If you’re pitching to an Islamic country you’d be wise to avoid mention of women in bikinis, human body parts, alcohol, dogs and pigs. You would find out how strictly the religion was interpreted. Features are rejected in some European countries because they suggest readers can obtain certain goods at certain international chain stores such as Wal-Mart or can visit a Macdonald’s when these establishments haven’t arrived yet.

SOME LIKELY OPPORTUNITIES

Many of your opportunities for writing internationally are going to come out of your travelling.

Freelances have an advantage here because they can find more time for it and because they have more freedom to publish in a wide variety of publications. Even when travelling without the specific purpose of producing a feature the benefits of seeing how other peoples live and of broadening your horizons generally are obvious. Travel articles, in the usual sense of the word, were given a little space in Chapter 6 (because there are many good books on the subject). Here we are concerned with features that come out of travel, whatever your interests. If you write about the catering industry, art, architecture, agriculture, sport, banking, zoos, whatever, you can find subjects, ideas, angles, features all over the world to be produced for English-language publications everywhere.

With luck, and increasingly through experience, you’ll be able to get your travel expenses covered without using up your fees on them. You might want to do it by producing in the course of each trip a travel article that will attract free travel and accommodation from travel companies, hotels, tourist offices or international trade associations if not from commissioning publications. The latter may well defray at least part of the cost. Where you don’t get travel expenses you’ll get information.
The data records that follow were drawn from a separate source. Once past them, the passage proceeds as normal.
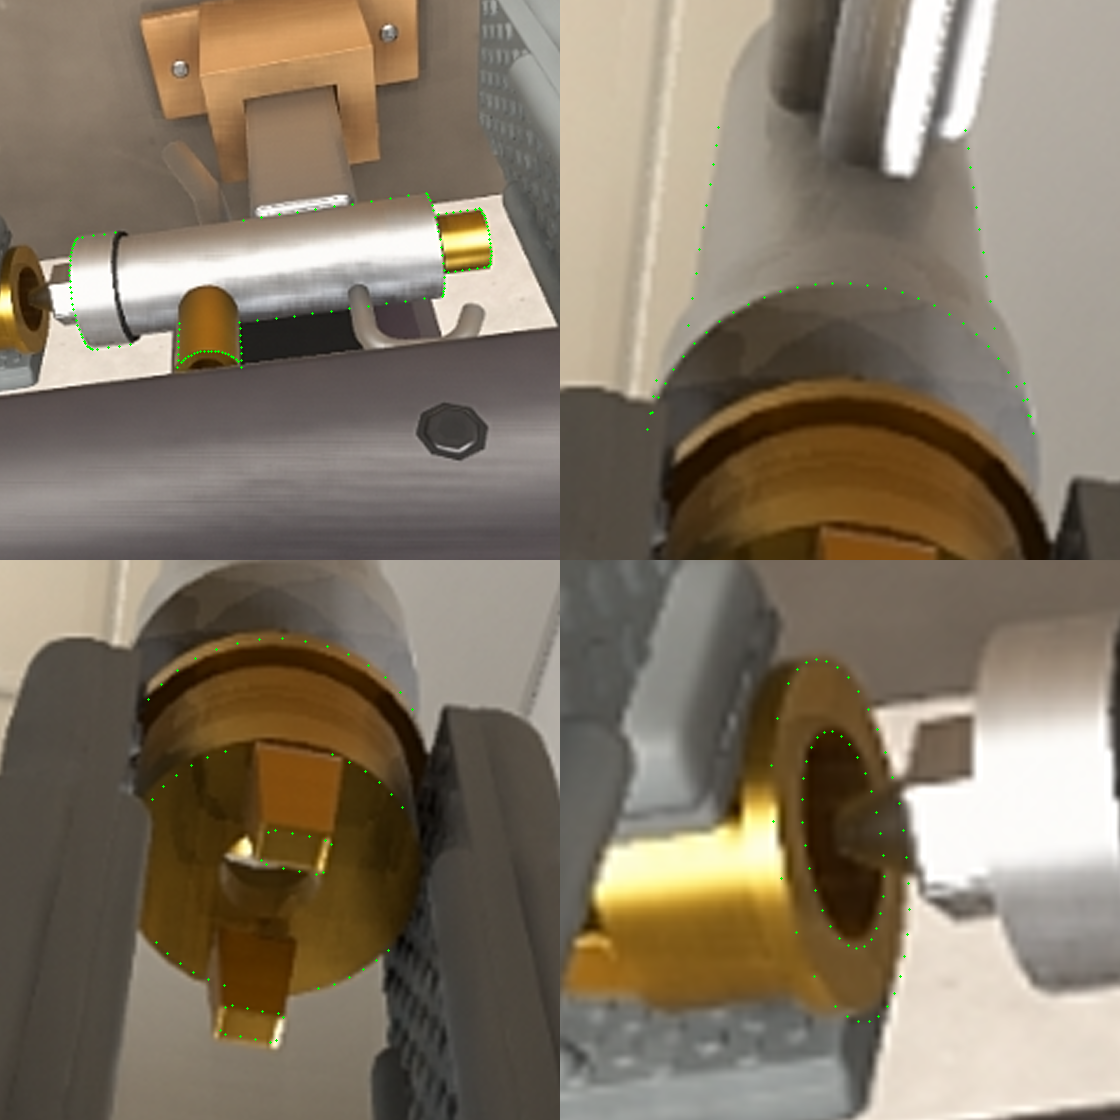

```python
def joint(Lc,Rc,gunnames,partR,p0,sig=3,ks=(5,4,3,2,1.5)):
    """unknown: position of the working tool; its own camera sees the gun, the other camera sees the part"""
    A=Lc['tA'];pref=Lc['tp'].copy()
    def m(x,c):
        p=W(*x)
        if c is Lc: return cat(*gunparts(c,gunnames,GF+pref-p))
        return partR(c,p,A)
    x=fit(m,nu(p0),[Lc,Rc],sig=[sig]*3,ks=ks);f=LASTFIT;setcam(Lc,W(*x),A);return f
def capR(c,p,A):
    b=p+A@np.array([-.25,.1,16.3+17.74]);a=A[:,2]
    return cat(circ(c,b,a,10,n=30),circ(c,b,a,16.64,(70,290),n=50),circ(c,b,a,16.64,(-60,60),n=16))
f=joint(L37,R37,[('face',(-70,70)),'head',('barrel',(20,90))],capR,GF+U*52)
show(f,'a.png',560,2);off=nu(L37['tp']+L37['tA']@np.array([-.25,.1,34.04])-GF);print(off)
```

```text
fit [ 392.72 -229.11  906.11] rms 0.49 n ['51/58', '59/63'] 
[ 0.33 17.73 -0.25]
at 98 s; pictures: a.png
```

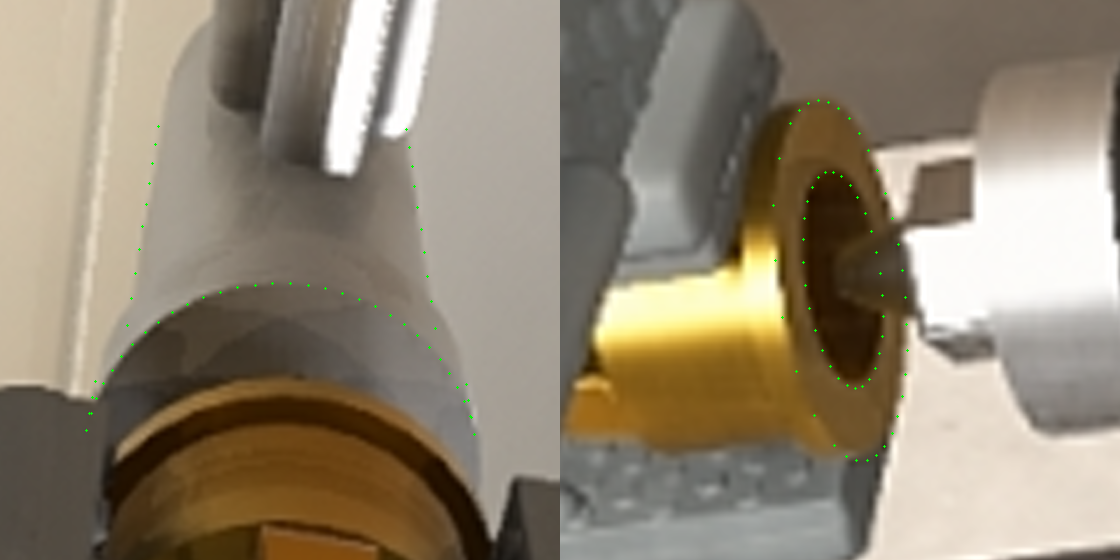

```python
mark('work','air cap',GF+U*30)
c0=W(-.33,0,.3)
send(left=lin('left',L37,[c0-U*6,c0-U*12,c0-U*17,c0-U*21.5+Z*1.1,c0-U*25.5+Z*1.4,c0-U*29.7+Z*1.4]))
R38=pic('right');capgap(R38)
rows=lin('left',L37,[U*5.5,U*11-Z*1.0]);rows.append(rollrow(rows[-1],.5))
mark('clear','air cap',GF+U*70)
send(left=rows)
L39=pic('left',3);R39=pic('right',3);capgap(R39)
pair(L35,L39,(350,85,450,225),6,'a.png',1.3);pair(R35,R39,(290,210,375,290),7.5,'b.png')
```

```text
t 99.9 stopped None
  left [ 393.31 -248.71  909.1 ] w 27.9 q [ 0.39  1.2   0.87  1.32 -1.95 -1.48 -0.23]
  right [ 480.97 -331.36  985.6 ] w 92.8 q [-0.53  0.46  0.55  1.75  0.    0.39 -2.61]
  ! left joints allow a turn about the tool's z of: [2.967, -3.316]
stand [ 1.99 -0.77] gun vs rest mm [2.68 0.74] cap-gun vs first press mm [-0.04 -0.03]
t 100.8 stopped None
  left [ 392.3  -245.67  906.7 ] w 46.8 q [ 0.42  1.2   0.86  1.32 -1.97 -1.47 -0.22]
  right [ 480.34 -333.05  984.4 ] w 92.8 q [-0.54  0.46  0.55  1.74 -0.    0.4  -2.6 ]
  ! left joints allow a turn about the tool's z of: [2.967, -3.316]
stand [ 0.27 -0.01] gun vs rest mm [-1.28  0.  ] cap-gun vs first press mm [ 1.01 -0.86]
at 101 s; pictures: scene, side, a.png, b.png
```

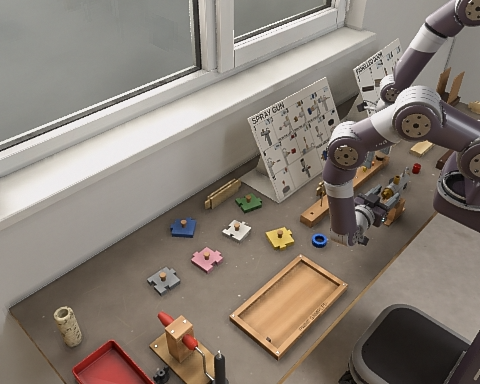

Apart from the United States the old imperial countries are obviously a good bet. Many of their media organizations have editorial offices in London – the Australian Consolidated Press, for example. Having acquired samples of the magazines such an organization produces, you can make your pitch via London. Spain with its English-speaking tourists and expats has a fair number of English-language publications, and so does the Netherlands where English is widely understood.

SYNDICATION

Assuming you’ve followed the general advice given in Chapter 3 about multiple submissions, the rights you’re selling and on fees, a few more points are worthwhile here. Market-study syndication agencies before approaching them. Their requirements (and their efficiency) vary greatly. Some buy your work outright, others will pay you between 25 and 50 per cent commission from the sales. Some deal with translation fees, others don’t.

If you can keep a regular column going that becomes eagerly awaited in many different areas you may be catching sight of substantial rewards. The masters are mainly American, such as Art Buchwald, who could learn the art at home. Agencies are not likely to be interested in taking you on, though, until you are well established. Even then you have to convince the agency that you can produce a column of international quality indefinitely.

How to define that international quality? The quote at the start of this chapter gives you a starting point.

Some syndication agencies want a series of columns that will continue indefinitely, and are already being published. When the field is specialized (food, architecture) illustrations will help to sell – photographs or line drawings. Agencies are often interested in finding book publishers to consider putting a writer’s work into a book.

ASSIGNMENT

After studying marketing guides, sample issues and writers’ guidelines (if you can obtain them), adapt for an overseas publication any three of the feature proposals you have produced while working through this book. (One par of 100 words for each.)

Then follow up any commission or write the feature that is based on what you think was the most promising pitch.